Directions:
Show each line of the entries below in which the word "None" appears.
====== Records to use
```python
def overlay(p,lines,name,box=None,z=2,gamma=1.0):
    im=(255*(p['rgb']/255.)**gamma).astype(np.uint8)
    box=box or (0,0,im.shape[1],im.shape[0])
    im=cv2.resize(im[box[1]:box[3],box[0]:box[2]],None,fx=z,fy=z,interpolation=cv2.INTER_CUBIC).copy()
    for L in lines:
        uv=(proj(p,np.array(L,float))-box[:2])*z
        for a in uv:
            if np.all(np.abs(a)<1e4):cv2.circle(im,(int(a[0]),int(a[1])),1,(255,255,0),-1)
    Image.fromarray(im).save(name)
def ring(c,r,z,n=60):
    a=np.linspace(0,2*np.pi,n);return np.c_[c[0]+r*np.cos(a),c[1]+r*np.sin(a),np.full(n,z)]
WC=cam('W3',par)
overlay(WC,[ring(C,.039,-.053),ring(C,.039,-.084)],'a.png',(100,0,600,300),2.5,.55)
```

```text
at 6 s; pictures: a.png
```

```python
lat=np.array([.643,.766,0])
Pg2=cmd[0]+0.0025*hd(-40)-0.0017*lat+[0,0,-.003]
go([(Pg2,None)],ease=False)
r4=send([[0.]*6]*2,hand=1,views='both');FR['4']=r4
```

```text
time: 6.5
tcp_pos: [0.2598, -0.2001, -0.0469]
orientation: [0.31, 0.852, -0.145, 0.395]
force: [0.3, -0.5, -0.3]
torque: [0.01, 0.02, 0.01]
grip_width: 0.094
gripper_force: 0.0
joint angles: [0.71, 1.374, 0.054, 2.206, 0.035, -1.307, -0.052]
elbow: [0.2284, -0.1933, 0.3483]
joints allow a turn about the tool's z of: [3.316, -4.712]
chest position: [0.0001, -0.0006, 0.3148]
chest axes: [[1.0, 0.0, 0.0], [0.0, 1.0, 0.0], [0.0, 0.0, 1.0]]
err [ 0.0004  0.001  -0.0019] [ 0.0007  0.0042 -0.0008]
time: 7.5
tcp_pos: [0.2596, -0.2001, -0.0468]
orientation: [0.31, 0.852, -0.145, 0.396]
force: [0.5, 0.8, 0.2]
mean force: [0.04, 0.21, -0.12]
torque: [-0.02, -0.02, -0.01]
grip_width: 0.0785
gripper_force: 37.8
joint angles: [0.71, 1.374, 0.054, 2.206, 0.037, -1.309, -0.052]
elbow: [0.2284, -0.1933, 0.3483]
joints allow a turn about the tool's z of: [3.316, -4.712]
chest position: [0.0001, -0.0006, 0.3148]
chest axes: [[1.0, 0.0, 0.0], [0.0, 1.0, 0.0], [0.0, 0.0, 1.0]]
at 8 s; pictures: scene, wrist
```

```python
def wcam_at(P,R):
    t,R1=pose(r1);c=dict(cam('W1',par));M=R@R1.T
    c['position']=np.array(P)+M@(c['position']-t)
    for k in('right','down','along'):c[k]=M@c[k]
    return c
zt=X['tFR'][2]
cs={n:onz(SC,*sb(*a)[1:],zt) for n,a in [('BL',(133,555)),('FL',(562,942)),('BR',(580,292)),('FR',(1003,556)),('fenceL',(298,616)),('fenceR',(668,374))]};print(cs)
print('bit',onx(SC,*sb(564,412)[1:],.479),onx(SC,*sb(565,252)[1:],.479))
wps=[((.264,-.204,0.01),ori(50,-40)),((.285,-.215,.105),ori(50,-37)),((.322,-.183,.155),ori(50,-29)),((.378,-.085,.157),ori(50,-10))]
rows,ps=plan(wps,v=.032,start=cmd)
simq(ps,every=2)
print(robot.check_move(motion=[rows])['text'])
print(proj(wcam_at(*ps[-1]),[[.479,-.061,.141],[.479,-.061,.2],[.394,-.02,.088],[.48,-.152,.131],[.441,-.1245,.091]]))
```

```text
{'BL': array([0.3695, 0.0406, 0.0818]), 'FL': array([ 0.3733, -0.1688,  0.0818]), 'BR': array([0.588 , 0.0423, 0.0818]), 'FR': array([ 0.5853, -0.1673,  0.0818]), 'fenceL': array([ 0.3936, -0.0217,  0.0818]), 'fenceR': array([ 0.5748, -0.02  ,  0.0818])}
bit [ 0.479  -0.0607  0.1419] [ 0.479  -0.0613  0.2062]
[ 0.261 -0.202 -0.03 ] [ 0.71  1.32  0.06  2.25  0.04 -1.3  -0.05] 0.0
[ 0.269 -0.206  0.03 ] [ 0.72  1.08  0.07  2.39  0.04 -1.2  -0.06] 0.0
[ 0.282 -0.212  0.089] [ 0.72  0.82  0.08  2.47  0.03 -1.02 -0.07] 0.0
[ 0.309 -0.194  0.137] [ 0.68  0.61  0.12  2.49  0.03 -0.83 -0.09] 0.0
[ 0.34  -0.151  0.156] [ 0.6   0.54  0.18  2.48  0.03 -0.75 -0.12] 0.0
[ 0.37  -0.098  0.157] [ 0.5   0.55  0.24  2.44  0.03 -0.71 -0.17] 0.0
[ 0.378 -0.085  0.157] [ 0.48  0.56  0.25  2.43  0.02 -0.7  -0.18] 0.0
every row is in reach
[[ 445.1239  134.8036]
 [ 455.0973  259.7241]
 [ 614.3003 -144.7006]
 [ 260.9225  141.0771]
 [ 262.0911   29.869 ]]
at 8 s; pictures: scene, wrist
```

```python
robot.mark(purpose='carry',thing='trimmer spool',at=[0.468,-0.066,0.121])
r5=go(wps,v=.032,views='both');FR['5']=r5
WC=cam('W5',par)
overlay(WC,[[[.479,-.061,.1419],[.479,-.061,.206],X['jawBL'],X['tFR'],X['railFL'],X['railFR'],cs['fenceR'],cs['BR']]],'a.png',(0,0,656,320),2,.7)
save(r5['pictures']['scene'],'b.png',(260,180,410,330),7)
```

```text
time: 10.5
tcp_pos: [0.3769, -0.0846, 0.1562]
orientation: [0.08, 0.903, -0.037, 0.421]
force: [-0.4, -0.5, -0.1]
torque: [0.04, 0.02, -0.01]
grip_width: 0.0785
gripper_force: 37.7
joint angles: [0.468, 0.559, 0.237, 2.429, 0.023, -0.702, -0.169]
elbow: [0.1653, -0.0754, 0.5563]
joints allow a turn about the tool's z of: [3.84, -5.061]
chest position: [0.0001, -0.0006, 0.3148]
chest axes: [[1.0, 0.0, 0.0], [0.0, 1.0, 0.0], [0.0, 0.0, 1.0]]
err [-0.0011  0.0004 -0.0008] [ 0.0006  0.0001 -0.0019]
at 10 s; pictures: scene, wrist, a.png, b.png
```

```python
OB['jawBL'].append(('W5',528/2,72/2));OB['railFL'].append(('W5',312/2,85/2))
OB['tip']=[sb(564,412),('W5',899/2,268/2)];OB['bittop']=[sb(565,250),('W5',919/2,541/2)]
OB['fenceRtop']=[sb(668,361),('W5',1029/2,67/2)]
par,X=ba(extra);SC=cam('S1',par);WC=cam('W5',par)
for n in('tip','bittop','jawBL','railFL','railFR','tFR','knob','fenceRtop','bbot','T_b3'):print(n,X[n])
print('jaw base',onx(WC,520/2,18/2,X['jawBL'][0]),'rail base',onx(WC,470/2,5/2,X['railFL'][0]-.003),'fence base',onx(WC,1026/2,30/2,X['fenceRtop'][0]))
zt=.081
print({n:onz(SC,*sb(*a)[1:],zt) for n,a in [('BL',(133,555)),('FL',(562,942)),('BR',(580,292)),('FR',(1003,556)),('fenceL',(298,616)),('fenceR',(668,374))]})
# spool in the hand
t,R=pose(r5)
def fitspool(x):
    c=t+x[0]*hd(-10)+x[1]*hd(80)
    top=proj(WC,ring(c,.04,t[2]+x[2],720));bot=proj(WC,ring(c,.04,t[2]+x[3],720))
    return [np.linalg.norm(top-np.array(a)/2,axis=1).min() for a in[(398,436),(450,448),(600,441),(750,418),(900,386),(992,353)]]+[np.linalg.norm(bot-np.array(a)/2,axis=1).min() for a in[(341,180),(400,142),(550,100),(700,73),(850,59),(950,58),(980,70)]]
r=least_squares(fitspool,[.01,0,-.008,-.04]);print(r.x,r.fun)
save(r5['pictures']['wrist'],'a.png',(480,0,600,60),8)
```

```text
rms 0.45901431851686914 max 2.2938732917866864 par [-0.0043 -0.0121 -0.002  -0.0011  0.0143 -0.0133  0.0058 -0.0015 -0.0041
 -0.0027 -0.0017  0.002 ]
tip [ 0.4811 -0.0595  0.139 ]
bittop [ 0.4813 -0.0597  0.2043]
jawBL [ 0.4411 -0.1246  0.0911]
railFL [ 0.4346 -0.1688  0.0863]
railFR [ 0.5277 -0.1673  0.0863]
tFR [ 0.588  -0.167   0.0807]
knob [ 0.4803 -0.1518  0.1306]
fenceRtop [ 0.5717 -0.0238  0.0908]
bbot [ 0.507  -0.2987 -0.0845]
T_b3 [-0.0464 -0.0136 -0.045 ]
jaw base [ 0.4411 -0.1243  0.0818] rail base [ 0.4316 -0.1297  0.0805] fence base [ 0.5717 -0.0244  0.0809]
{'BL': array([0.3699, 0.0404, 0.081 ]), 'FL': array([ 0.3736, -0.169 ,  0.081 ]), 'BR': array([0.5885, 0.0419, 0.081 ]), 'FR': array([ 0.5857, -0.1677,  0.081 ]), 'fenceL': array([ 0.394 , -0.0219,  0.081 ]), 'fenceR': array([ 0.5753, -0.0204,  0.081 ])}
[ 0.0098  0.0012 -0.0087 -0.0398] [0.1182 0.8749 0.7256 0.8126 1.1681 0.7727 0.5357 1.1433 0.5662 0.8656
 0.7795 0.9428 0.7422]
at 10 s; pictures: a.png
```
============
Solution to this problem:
def overlay(p,lines,name,box=None,z=2,gamma=1.0):
    im=cv2.resize(im[box[1]:box[3],box[0]:box[2]],None,fx=z,fy=z,interpolation=cv2.INTER_CUBIC).copy()
go([(Pg2,None)],ease=False)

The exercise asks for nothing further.